Exacerbation of poststroke dementia by type 2 diabetes is associated with synergistic increases of beta-secretase activation and beta-amyloid generation in rat brains.

We examined the effect of type 2 diabetes on stroke-induced Alzheimer's disease-like pathological and behavioral changes in rats. Rats were treated for 2 months with high fat diet (HFD) followed by streptozotocin (STZ) injection to induce type 2 diabetes (HFD-STZ model). Middle cerebral artery occlusion (MCAO) was used to induce cerebral focal ischemia.
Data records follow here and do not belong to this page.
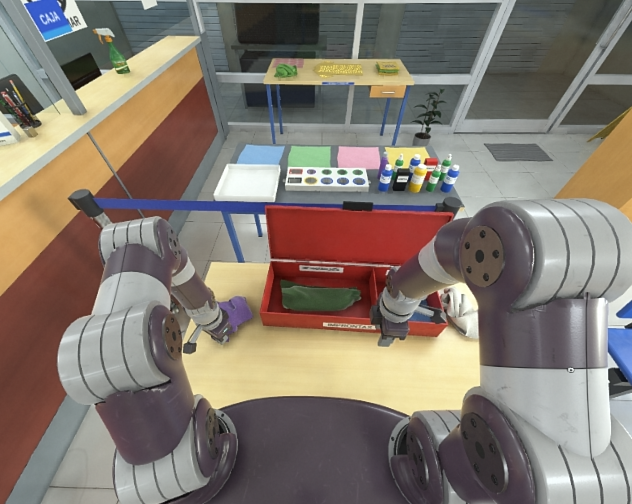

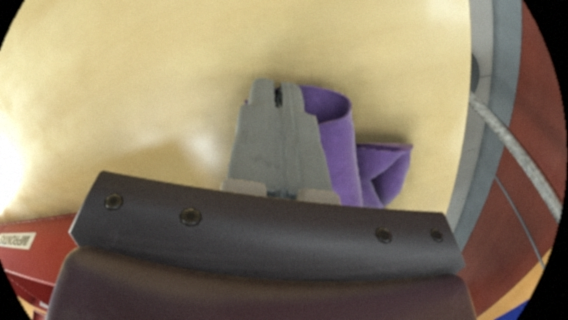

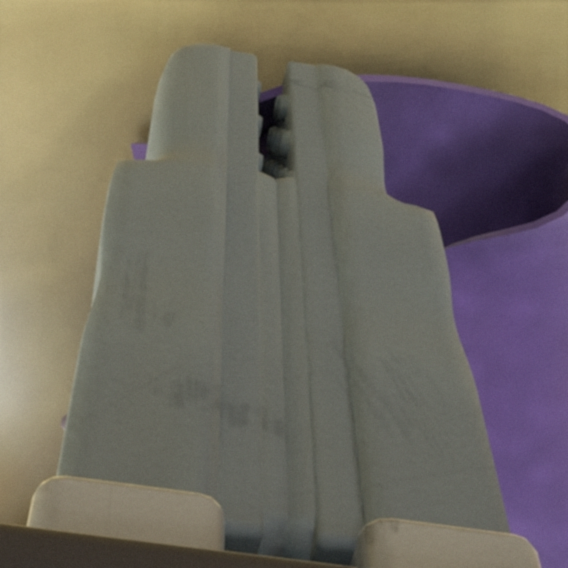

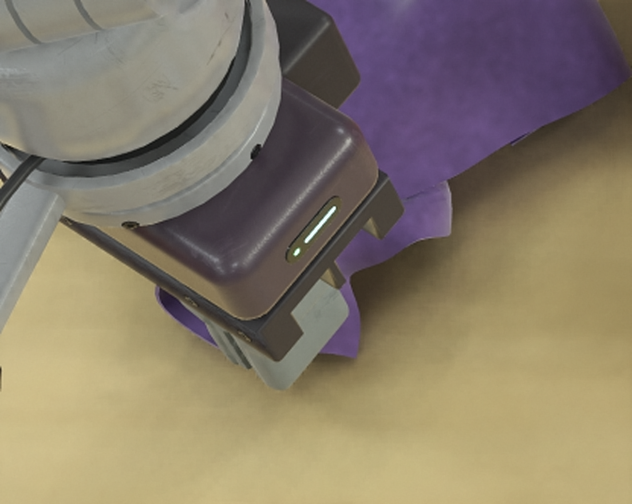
Animals were divided into four groups: Sham-NPD, Sham-HFD-STZ, MCAO-NPD and MCAO-HFD-STZ. The results showed that HFD-STZ treatment induced obesity, hypertriglyceridemia, hypercholesterolemia, hyperinsulinemia, hyperglycemia and insulin resistance, characteristics of type 2 diabetes. The performance of rats in the Morris water maze test was impaired in MCAO-NPD and Sham-HFD-STZ rats, indicating cognitive deficits. Hippocampal caspase-3+ and beta amyloid (Abeta+) cell numbers, as well as beta-site amyloid precursor protein-cleaving enzyme (BACE1) levels and activity, increased in both groups. Moreover, HFD-STZ treatment exacerbated stroke-induced cognitive deficits, additively increased MCAO-induced activation of caspase-3, and increased levels of BACE1, C99 and Abeta. However, the level of insulin decreased in MCAO-HFD-STZ rats. These results suggested that type 2 diabetes deteriorated stroke-induced brain damage and cognitive impairment, which might be associated with increased Abeta generation and cytotoxicity. We concluded that type 2 diabetes exacerbated poststroke dementia possibly due to brain injury and synergistic generation of Abeta via activation of BACE1.